The Jersey City Council voted 6-3 to approve a 30-year tax exemption for Bergen Avenue Urban Renewal LLC, expecting to realize $6 million in revenue, an additional $2 million compared to the city’s conventional taxes, over the same 30-year period.
Jersey City Council President Rolando Lavarro itemized the benefits of the tax abatement as “60 construction jobs, 8 permanent jobs, affordable trust fund of $106,563, and an annual service charge over 30 years of $6,486,000, as compared to conventional taxes for Jersey City’s portion of $4,577,000.”
“That’s $2 million more, more than $2 million that Jersey City will realize over 30 years as revenue for Jersey City,” he explained.
Yvonne Balcer, a Journal Square resident and staunch Mayor Steven Fulop critic, however, saw it differently.
She first challenged the city council on why taxpayers will be paying for the building’s open space that is not opened to the public.
“So because they are getting open space on their roof, it doesn’t mean that I, Yvonne Balcer, can go on top of their roof and use their open space.”
Balcer also asked if they have considered the number of students this five-story building will aid the already crowded Jersey City classrooms.
According to Ward 5 Councilman Michael Yun, the building will have 16 – two-bedroom units, 30 – one-bedroom units and 12 studios but “expect less than 4 students.”
“This is why there are more than 30 kids in the classrooms: because Jersey City says that there will be only [be] four kids in a building that is massive,” argued Balcer. “The board of ed is going up and the county is going up.”
While Ward F Councilwoman Diane Coleman argued that, as a social service agent, she has more about 10,500 constituents and 89 percent of them are homeless – or the other 12 percent are “hidden homeless.”
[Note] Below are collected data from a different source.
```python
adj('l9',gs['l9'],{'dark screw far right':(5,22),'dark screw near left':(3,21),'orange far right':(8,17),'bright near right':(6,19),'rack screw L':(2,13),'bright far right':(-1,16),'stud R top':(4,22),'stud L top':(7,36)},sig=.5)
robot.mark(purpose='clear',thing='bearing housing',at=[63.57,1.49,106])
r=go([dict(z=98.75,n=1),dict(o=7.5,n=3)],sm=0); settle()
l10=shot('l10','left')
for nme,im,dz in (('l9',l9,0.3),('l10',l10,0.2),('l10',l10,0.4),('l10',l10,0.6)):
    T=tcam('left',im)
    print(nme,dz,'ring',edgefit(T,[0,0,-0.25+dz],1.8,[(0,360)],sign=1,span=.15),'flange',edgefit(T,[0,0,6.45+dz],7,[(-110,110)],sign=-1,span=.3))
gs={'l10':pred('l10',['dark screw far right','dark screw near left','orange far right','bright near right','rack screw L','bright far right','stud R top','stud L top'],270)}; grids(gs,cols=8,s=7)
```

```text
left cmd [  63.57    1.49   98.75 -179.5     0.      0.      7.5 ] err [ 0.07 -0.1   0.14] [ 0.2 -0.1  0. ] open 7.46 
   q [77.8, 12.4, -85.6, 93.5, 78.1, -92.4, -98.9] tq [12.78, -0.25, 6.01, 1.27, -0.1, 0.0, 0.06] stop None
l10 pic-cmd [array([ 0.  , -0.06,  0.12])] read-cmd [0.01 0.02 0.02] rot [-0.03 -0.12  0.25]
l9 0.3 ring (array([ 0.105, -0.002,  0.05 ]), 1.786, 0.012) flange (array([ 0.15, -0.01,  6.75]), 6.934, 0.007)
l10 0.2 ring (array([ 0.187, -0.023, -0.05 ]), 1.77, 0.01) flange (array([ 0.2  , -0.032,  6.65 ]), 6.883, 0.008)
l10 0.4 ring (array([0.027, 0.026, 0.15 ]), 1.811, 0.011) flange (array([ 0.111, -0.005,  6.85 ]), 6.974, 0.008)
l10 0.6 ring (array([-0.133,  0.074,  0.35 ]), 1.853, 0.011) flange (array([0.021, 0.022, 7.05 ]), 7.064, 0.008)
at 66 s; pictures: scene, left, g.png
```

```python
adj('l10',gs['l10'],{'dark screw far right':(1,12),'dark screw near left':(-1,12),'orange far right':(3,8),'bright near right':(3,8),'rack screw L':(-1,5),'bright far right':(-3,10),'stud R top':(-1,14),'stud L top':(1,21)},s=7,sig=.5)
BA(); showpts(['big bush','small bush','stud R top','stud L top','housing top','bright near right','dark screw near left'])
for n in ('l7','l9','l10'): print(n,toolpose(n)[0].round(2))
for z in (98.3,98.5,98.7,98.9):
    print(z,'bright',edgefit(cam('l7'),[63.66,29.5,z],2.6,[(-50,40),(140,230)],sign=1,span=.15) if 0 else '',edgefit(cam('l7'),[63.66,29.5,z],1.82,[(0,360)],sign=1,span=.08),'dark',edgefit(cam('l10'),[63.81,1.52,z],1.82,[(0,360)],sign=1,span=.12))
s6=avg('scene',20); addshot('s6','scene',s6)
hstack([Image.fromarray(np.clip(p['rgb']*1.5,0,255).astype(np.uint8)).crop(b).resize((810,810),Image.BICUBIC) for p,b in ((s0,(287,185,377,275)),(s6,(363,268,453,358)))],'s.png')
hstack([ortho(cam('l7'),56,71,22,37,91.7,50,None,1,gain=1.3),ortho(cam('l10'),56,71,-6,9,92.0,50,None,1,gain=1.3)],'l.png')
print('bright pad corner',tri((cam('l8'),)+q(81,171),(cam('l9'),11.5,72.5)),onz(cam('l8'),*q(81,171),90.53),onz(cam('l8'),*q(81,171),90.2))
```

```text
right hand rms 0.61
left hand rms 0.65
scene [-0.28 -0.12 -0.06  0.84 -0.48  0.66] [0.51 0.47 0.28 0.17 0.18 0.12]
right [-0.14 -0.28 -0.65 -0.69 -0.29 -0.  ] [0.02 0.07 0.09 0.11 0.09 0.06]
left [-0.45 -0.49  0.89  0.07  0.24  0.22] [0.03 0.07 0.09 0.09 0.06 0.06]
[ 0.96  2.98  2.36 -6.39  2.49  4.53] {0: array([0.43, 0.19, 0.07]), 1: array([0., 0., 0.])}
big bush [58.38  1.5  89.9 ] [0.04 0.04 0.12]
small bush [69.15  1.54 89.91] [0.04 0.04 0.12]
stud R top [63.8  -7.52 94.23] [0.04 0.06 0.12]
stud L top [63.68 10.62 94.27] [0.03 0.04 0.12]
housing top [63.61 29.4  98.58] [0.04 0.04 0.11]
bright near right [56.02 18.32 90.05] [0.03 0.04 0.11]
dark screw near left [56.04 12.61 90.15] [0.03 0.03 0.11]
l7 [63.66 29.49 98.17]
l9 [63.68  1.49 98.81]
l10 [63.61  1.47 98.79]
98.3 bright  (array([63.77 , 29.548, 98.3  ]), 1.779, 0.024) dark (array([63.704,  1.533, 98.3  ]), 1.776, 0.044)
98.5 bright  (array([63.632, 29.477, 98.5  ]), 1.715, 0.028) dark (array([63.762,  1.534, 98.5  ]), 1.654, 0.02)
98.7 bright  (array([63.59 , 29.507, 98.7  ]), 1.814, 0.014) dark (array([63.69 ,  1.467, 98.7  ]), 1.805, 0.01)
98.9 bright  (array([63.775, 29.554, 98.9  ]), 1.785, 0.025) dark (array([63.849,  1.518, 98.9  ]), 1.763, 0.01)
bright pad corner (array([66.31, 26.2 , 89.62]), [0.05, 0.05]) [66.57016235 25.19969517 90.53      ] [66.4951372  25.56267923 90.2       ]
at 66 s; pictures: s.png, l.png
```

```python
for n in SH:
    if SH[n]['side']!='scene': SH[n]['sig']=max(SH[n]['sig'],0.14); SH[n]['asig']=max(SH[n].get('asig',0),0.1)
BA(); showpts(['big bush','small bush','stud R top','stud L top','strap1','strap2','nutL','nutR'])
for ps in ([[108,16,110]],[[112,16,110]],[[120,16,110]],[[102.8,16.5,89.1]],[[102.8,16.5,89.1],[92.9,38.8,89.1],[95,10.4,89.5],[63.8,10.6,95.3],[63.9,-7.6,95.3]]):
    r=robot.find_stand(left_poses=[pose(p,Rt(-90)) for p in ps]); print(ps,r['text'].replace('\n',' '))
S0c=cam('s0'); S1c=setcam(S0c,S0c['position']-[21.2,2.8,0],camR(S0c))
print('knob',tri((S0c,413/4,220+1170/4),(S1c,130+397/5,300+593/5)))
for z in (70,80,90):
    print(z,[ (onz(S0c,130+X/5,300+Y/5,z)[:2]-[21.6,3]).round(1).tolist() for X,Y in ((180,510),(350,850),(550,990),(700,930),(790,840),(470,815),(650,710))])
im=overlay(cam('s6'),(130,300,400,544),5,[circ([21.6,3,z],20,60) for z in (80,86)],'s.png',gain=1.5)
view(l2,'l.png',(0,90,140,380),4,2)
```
Balcer challenged whether or not city council has considered the rights of the “2,500 people who lose their homes” because they can’t afford their taxes.
Resita Dixon, a member of SEIU 32BJ union, also testified against the tax abatements because within the 58 units there is no affordable housing included.
“KABR Group has consistently failed to include onsite affordable housing in any of the Jersey City projects including one of its larger projects, 1 Journal Square, where out of 744 housing units, zero will be set aside for working families like mine.”
During the final votes, Lavarro made it clear that this is one way to incentivize and improve all of Jersey City and not just downtown.
“We are making sure that we are bringing these projects, these developments to the south side of Jersey City, and to other parts of Jersey City, outside of downtown and the waterfront.”
It was Councilman-at-Large Daniel Rivera, Ward C Councilman Richard Boggiano and Councilman Yun who voted against.